EXIT. Boredom, monotony in sex leads to the extinction of desires. It is not necessary to bring the situation to a critical point. There is nothing more exciting than unpredictability, spontaneity. Change the entourage, in which you make love, lighting, put on erotic underwear, in any case do not appear in front of the partner in protruding in all directions curlers. Change the scene (not a bedroom, but, for example, a carpet on the floor in the living room), time, poses. Give in your life a place and sex "in a hurry," and "slow, gourmet." If a man does not completely die in your partner, he will quickly recover from "impotence."

Sex for a workaholic

PROBLEM. Erectile dysfunction can occur in a man when he is constantly experiencing long-term fatigue, chronically nedosypaet, lives in a strong psychological stress, is experiencing many problems at work.
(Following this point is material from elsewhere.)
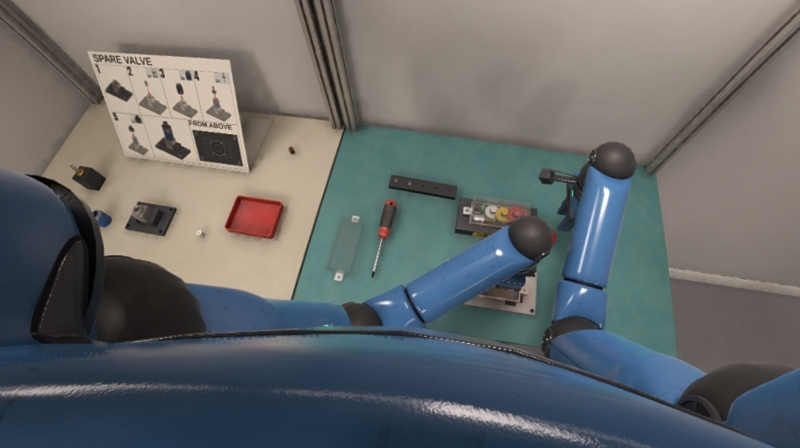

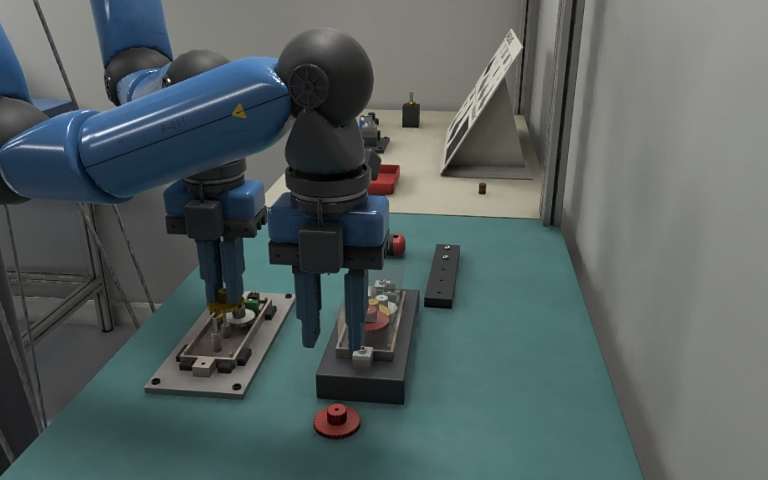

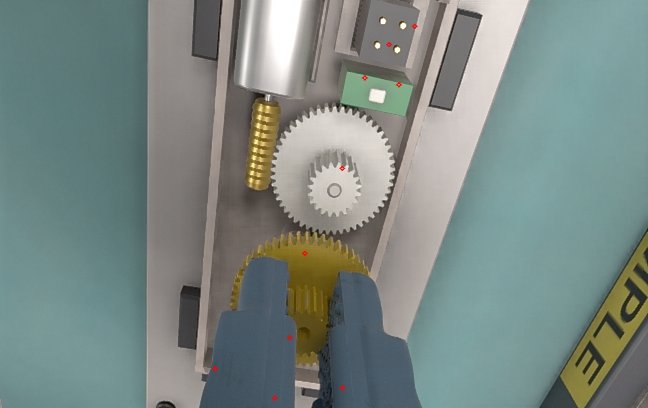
According to experts, there is such a thing as "manager's syndrome" - with it the sexual function is violated in the first and is restored in the last place. At first, there are just a few small problems with erection, with anything coming to mind, just not thinking about sex. Over time, it becomes increasingly difficult to achieve readiness for intercourse. If a man can not have sex more than six months, the body can go into "waiting mode". The process of removing it from this state is very long and time consuming.
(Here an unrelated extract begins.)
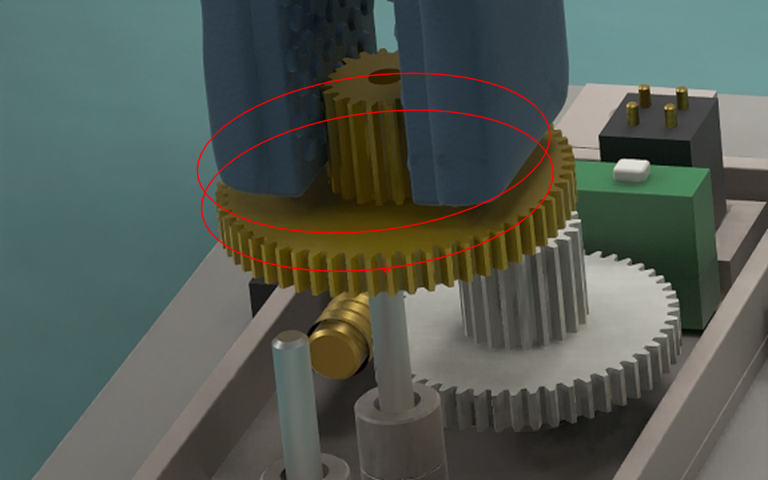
EXIT. During such a load at work, the spouses sometimes come to a decision to sleep separately from each other. Do not do this ever! If a man and a woman stay at night in the same bed, sex occurs even when they do not "plan" it. Yes, your husband gets tired, he does not have sex, but from a mild relaxing massage he probably will not give up. And then the matter of technology. You can say: "I understand that you are very tired. Do you mind if I help myself? "Start caressing yourself. Most likely, he will join.

Sailor's syndrome

PROBLEM. The sailor's syndrome affects men, whose work involves a long absence of a home. When a person keeps faithfulness to his wife all the time, his body is forced to inhibit the production of the sex hormone. In this regard, a man has signs of erectile dysfunction on his return to his beloved wife.
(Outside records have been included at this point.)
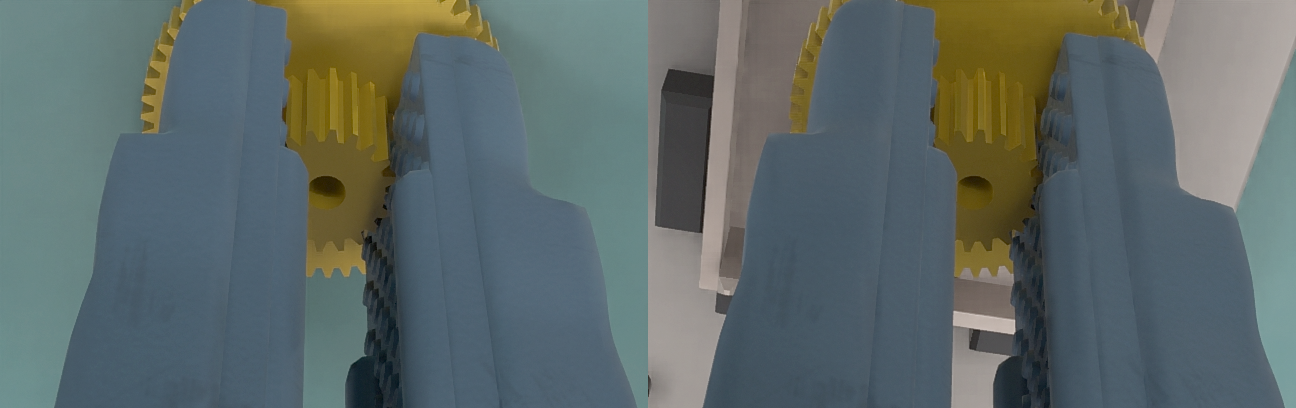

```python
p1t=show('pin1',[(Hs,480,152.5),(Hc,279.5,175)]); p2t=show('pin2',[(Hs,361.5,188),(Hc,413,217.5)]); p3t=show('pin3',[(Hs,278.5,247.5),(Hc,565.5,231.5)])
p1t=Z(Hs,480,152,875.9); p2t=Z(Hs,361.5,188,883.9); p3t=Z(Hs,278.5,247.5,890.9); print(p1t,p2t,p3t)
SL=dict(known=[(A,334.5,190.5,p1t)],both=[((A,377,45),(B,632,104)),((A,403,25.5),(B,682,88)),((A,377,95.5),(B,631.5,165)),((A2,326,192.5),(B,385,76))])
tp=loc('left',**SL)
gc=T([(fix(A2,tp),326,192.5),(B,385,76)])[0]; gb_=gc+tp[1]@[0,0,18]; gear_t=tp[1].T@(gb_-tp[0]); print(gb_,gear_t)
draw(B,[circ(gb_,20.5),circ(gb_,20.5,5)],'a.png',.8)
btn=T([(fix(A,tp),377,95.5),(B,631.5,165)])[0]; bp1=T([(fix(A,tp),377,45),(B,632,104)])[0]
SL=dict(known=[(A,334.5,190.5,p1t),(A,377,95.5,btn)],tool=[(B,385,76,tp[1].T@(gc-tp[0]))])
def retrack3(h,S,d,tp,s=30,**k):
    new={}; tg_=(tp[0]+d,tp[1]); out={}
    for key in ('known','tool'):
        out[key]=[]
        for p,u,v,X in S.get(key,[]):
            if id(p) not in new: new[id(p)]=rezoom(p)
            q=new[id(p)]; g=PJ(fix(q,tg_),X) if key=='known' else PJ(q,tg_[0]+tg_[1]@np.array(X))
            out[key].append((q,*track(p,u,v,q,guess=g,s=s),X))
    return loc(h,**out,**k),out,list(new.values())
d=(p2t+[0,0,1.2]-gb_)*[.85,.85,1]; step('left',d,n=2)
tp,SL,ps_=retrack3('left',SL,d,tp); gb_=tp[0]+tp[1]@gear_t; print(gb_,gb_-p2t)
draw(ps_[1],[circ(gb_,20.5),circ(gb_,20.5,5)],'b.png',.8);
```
EXIT. Try to remind yourself about yourself at the first opportunity. Call the man when he is not near, say how you love him and how miss you. Tell me how you expect him to return, how you long for him, how you dream of being close to him. Spend a "sex on the phone" session with him. Pleasant feelings associated with your voice, will be fixed in his subconscious and immediately give an exit as soon as you find yourself together.

Fear of a woman

PROBLEM. The woman tells the partner in detail how hard she gave birth, what problems she had with her menstruation, what a spiral she had in her uterus. So, for example, you warn a man that he was as cautious as possible, because you do not accept contraceptives (you can get fat!), You are afraid of abortions, but do not want to give birth yet. Then you wonder why a man keeps away from you. Many members of the stronger sex are terribly afraid of everything related to gynecology and women's health issues. They are subconsciously (and consciously) afraid of harming a woman. This fear kills any desire to make love to her. It's time for erectile dysfunction and impotence, in which there is no difference in this case. The result is equally pitiable. Some men, by the way, just fear that this very spiral will not hurt and hurt his manhood.

EXIT. It is not necessary to discuss physiological details with a man. Let the doctor do this. Try, on the contrary, to emphasize that man and woman are created for each other and sex is useful to both parties.